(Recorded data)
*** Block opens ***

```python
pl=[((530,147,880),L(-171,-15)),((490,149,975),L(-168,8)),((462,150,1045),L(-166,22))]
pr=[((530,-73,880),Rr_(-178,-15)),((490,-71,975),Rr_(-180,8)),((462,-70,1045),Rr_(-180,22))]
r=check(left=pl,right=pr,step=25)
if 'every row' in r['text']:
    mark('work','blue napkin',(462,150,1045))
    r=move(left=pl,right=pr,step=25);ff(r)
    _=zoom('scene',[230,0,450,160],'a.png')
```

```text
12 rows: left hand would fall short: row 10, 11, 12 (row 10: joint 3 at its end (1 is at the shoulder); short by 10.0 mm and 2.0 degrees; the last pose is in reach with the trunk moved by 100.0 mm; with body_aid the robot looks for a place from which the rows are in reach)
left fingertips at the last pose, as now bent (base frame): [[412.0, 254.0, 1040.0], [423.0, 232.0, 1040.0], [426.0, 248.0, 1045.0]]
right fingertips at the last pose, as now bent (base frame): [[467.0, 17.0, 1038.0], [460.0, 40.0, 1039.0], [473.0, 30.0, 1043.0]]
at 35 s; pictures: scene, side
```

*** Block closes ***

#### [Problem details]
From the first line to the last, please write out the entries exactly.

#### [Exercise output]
```python
pl=[((530,147,880),L(-171,-15)),((490,149,975),L(-168,8)),((462,150,1045),L(-166,22))]
pr=[((530,-73,880),Rr_(-178,-15)),((490,-71,975),Rr_(-180,8)),((462,-70,1045),Rr_(-180,22))]
r=check(left=pl,right=pr,step=25)
if 'every row' in r['text']:
    mark('work','blue napkin',(462,150,1045))
    r=move(left=pl,right=pr,step=25);ff(r)
    _=zoom('scene',[230,0,450,160],'a.png')
```

```text
12 rows: left hand would fall short: row 10, 11, 12 (row 10: joint 3 at its end (1 is at the shoulder); short by 10.0 mm and 2.0 degrees; the last pose is in reach with the trunk moved by 100.0 mm; with body_aid the robot looks for a place from which the rows are in reach)
left fingertips at the last pose, as now bent (base frame): [[412.0, 254.0, 1040.0], [423.0, 232.0, 1040.0], [426.0, 248.0, 1045.0]]
right fingertips at the last pose, as now bent (base frame): [[467.0, 17.0, 1038.0], [460.0, 40.0, 1039.0], [473.0, 30.0, 1043.0]]
at 35 s; pictures: scene, side
```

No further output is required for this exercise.